Russian agri-food imports sanctions: FoodDrinkEurope is vocal about the challenges of the industry
In early August, Russia announced sanctions vis-à-vis agri-food products from the EU, the US, Australia, Canada, and Norway, with immediate effect and for a duration of 12 months. From the moment the Russian food import ban entered into force, FoodDrinkEurope has leveraged several key media opportunities to share the industry’s views on this challenge for the EU food and drink industry.
Russia is the second biggest export market for the European food and drink industry after the U.S., with an annual export value of €8.3 billion. According to FoodDrinkEurope’s assessment, the Russian ban directly affects around 40% of European food exports to Russia, equivalent to an export value of €3.6 billion. The main product categories affected are: dairy (€1.3 billion), fruit (€1.3 billion), meat and sausages (€1.2 billion), vegetables (€0.8 billion), food preparations (€0.5 billion), and fisheries products (€0.1 billion).
FoodDrinkEurope’s Director General, Mella Frewen, wrote to the Financial Times to express the industry’s concern about these developments and urged political leaders to seek resolution to the Russian food import ban and to ensure minimum impact on agri-food sector. Mella Frewen’s letter was published in the newspaper on the 15th of August.

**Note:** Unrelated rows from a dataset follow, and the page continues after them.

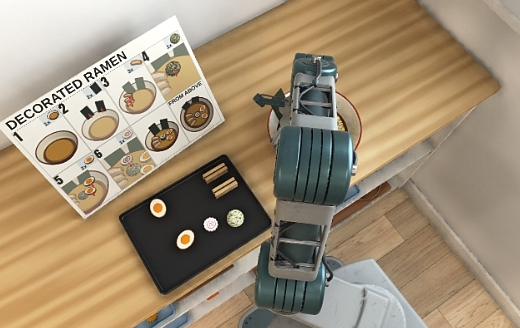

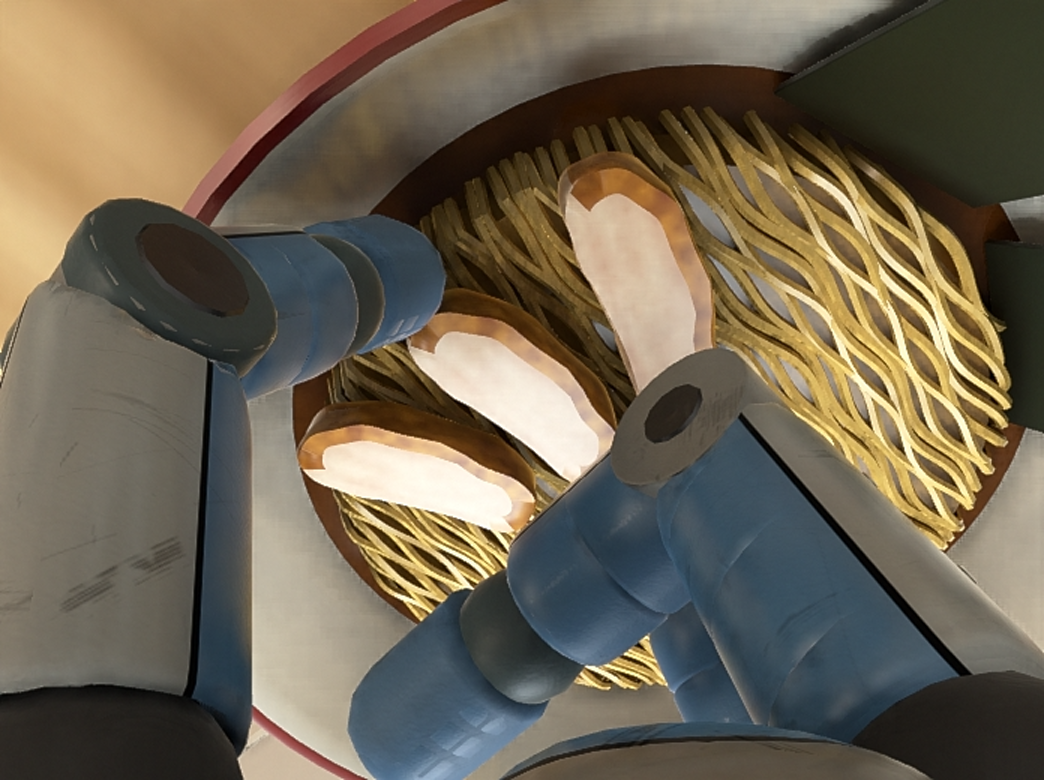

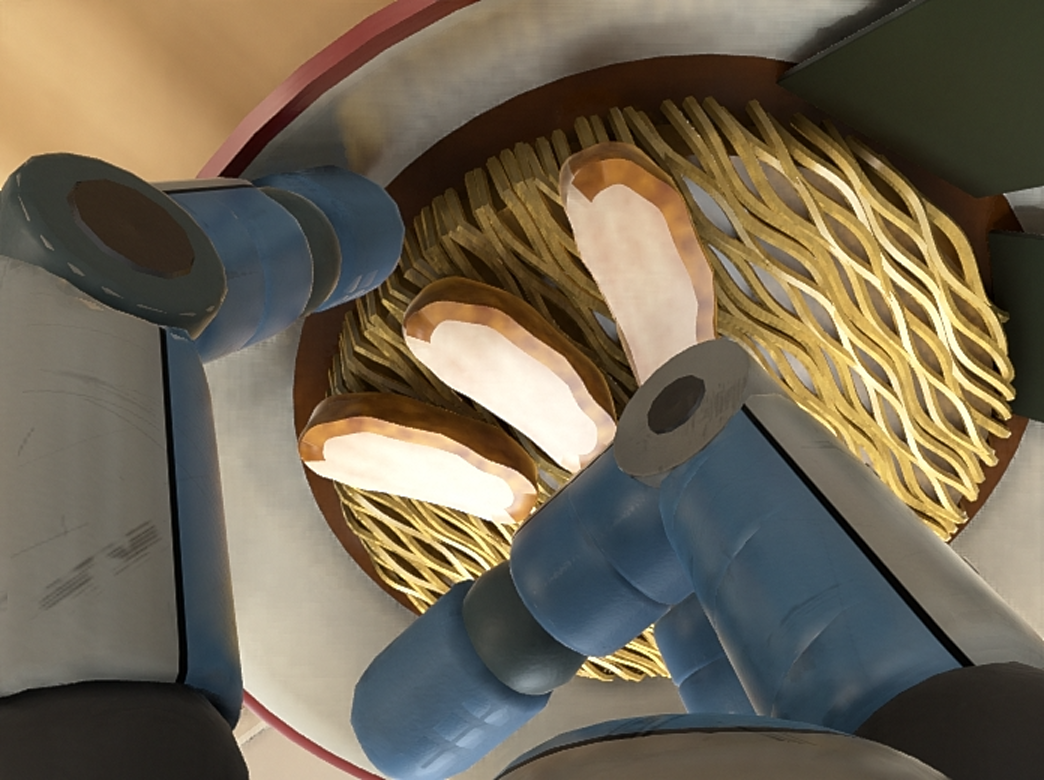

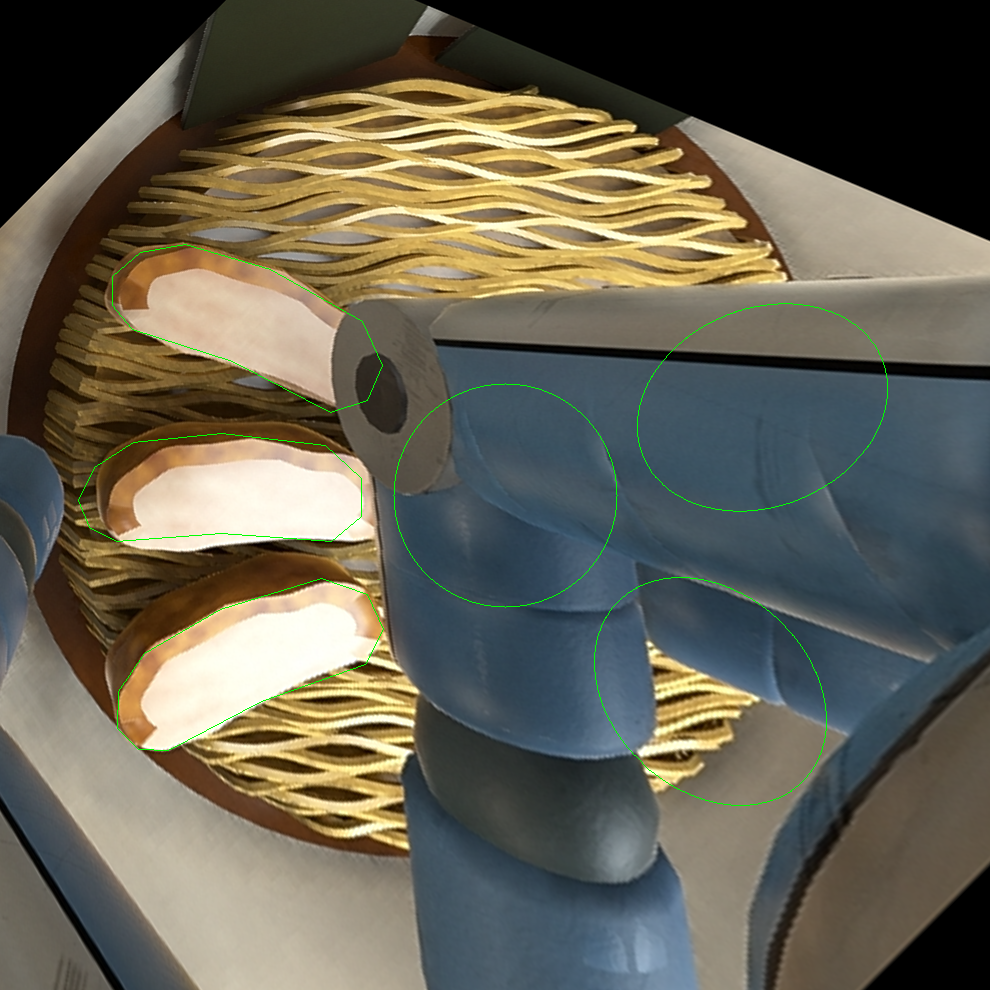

Florence Ranson, Communications Director, also spoke to key global media about this topic. With interviews on BBC World News and CNN, Florence Ranson highlighted the importance of the Russian market to the EU and the fact that the sector consequently now faces a significant new challenge with one of its key export markets. FoodDrinkEurope also had the opportunity to have comments featured in media outlets from all over the world, such as the Spanish leading newspaper El Pais and the Australian Broadcasting Australian Broadcasting Corporation, among others.